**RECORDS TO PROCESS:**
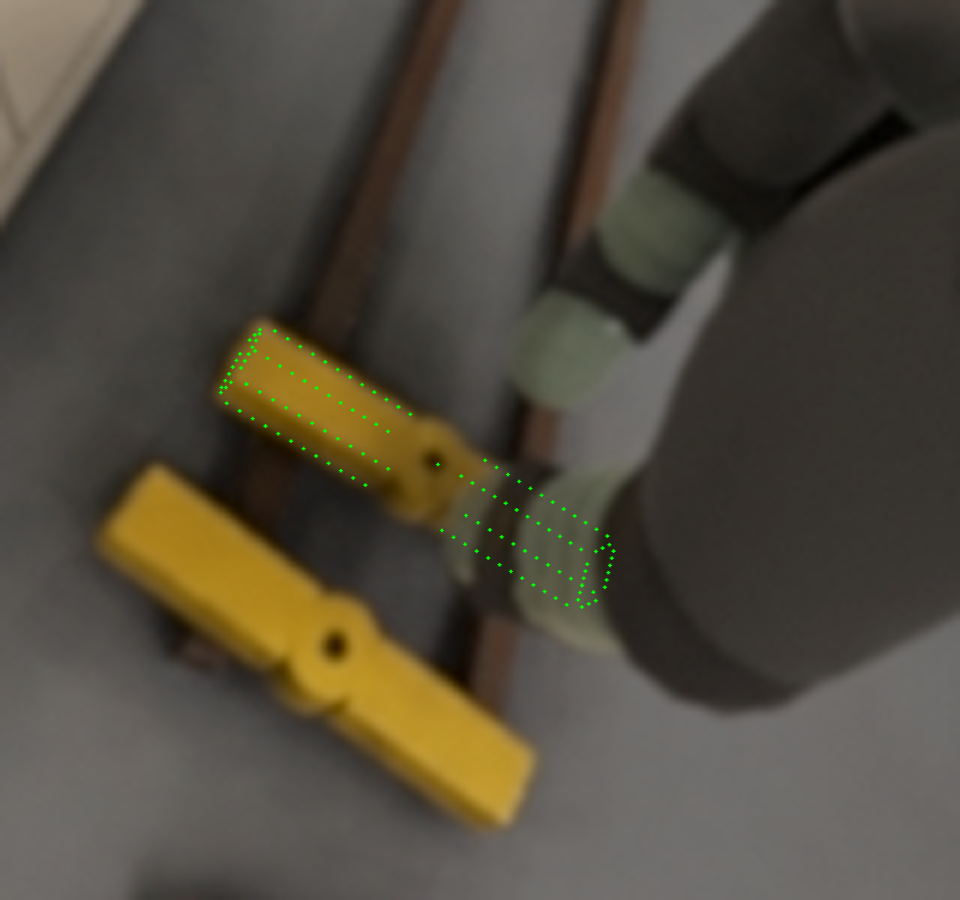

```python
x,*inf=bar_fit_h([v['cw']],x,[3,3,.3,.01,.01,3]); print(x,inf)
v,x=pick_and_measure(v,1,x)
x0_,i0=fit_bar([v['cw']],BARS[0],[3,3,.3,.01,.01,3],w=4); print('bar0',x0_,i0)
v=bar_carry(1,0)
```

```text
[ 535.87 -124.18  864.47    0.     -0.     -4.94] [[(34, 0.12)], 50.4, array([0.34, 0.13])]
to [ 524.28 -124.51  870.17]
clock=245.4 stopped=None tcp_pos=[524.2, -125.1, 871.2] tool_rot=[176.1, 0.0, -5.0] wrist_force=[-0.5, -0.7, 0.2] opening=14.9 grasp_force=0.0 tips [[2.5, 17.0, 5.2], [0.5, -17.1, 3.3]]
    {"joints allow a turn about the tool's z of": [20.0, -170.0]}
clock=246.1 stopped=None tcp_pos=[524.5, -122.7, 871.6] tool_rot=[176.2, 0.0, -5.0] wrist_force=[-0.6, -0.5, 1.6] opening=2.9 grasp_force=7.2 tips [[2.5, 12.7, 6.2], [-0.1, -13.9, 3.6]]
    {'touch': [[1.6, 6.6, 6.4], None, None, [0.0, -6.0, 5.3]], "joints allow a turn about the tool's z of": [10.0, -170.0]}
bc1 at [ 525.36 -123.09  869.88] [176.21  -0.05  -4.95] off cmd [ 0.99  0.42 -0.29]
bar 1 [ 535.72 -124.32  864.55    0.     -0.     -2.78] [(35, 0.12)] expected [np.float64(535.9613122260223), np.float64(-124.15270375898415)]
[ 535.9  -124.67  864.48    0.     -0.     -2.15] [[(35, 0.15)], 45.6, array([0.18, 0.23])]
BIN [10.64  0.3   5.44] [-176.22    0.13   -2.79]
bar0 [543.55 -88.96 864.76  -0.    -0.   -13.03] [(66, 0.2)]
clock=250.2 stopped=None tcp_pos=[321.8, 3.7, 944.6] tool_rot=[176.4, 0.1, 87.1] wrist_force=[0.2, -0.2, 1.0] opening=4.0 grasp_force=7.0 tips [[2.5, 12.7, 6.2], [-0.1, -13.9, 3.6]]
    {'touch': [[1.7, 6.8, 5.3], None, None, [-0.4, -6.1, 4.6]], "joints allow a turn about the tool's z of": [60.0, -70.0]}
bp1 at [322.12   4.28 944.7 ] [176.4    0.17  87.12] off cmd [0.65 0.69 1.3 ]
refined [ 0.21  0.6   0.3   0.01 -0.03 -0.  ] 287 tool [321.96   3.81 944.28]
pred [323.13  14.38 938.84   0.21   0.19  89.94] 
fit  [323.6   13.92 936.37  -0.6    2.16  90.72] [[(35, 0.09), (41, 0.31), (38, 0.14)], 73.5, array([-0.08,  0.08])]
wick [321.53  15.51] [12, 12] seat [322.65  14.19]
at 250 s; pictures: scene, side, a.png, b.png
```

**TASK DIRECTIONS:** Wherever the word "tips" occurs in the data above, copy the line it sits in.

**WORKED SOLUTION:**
clock=245.4 stopped=None tcp_pos=[524.2, -125.1, 871.2] tool_rot=[176.1, 0.0, -5.0] wrist_force=[-0.5, -0.7, 0.2] opening=14.9 grasp_force=0.0 tips [[2.5, 17.0, 5.2], [0.5, -17.1, 3.3]]
clock=246.1 stopped=None tcp_pos=[524.5, -122.7, 871.6] tool_rot=[176.2, 0.0, -5.0] wrist_force=[-0.6, -0.5, 1.6] opening=2.9 grasp_force=7.2 tips [[2.5, 12.7, 6.2], [-0.1, -13.9, 3.6]]
clock=250.2 stopped=None tcp_pos=[321.8, 3.7, 944.6] tool_rot=[176.4, 0.1, 87.1] wrist_force=[0.2, -0.2, 1.0] opening=4.0 grasp_force=7.0 tips [[2.5, 12.7, 6.2], [-0.1, -13.9, 3.6]]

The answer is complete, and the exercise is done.